Tout cela est bien beau, me
dira-t-on, mais on est bien loin de la Tornos. C’est vrai. Enfin oui et
non. Ma collègue Fabienne Blanc-Kühn vous a dit comment notre syndicat,
la FTMH, s’était engagé dans cette bataille.
Au-delà de ce problème précis et douloureux, il faut souligner que les
difficultés auxquelles sont confrontées beaucoup de travailleuses et de
travailleurs relèvent aussi de problèmes d’ordre culturel, au sens large
du terme. Je citerai deux exemples :
1. Notre système scolaire est
encore antidémocratique, en ce sens qu’il favorise le maintien d’un
fonctionnement élitaire.

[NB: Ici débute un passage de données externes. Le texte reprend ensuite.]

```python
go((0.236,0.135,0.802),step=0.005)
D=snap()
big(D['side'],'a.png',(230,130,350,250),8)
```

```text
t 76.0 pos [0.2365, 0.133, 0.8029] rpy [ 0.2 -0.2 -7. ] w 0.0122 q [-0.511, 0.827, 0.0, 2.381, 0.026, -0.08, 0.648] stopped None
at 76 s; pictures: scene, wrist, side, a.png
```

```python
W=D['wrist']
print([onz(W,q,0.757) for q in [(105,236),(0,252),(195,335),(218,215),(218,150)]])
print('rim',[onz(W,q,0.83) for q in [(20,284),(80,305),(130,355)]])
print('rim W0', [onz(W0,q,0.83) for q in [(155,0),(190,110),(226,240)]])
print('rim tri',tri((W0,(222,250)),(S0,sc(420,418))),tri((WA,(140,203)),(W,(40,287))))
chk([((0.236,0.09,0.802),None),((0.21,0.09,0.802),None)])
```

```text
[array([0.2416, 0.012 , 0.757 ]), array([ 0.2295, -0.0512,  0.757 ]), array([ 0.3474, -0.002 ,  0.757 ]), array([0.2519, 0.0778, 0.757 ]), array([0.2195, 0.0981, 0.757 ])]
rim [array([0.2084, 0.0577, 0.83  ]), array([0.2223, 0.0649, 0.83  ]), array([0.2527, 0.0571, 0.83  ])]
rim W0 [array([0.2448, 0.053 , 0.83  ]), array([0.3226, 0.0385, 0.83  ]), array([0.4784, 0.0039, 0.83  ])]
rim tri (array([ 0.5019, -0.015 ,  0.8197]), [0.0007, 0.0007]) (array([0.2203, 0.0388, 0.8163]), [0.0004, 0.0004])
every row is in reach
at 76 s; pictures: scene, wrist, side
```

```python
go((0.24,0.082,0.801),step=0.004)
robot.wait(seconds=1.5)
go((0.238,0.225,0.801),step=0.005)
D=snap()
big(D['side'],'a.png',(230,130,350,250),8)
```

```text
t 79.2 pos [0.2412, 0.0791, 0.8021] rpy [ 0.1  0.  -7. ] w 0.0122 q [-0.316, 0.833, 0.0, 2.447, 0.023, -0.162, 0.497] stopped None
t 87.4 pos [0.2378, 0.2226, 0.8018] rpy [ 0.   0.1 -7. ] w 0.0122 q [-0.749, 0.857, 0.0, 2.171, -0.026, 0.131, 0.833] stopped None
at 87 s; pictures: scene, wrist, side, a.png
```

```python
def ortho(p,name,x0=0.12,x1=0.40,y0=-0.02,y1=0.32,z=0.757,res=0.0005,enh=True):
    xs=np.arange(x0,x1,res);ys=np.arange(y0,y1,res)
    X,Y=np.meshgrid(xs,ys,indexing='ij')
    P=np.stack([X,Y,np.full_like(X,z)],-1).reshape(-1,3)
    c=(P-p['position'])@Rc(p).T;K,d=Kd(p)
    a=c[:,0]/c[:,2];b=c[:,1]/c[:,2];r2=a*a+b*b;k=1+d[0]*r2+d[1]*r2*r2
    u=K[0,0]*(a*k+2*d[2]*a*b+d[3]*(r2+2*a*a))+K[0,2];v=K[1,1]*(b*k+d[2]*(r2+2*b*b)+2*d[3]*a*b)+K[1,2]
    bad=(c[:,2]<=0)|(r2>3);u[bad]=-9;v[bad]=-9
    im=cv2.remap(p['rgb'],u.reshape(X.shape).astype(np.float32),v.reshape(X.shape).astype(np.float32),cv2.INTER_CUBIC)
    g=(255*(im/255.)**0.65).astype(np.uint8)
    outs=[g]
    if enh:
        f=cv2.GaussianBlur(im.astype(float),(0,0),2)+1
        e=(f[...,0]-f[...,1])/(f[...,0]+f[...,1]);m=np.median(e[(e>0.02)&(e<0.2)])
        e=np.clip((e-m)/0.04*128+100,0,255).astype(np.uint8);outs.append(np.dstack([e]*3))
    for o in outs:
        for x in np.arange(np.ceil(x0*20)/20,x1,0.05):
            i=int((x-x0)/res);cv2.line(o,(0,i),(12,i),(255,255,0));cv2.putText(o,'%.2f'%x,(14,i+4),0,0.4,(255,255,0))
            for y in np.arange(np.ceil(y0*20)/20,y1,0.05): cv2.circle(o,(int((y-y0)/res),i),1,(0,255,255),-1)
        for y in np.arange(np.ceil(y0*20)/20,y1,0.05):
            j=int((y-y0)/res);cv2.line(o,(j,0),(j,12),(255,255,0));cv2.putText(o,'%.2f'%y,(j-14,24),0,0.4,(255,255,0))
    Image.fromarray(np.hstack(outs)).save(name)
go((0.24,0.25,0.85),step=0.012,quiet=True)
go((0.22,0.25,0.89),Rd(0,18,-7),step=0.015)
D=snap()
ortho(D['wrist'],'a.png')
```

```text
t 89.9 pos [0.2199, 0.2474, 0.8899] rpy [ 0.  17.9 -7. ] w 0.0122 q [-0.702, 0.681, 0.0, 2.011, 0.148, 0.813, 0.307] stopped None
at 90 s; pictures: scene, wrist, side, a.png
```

Ainsi, en l’espace de 20 ou 30 ans, la
proportion des enfants d’ouvriers qui accèdent à l’Université n’a pas
fondamentalement changé.
2. Les employeurs ne cessent
d’affirmer qu’ils ont besoin de gens toujours mieux formés, mais dans le
même temps, ils rechignent à créer les conditions permettant d’élever
les qualifications de la main-d’œuvre. De ce point de vue, le syndicat
FTMH a récemment réussi une percée historique, en obtenant l’inscription
d’un congé de formation annuel et payé dans la nouvelle convention
collective de travail (CCT) de l’horlogerie. Dans les mois et les années
à venir, les syndicats vont se battre pour obtenir un tel congé de
formation dans toutes les branches de l’économie.
Avec ces quelques propos, j’espère
vous avoir montré que le combat social est aussi un combat cultuel,
l’inverse étant tout aussi vrai. Autant dire que nous avons encore
beaucoup de choses à faire ensemble.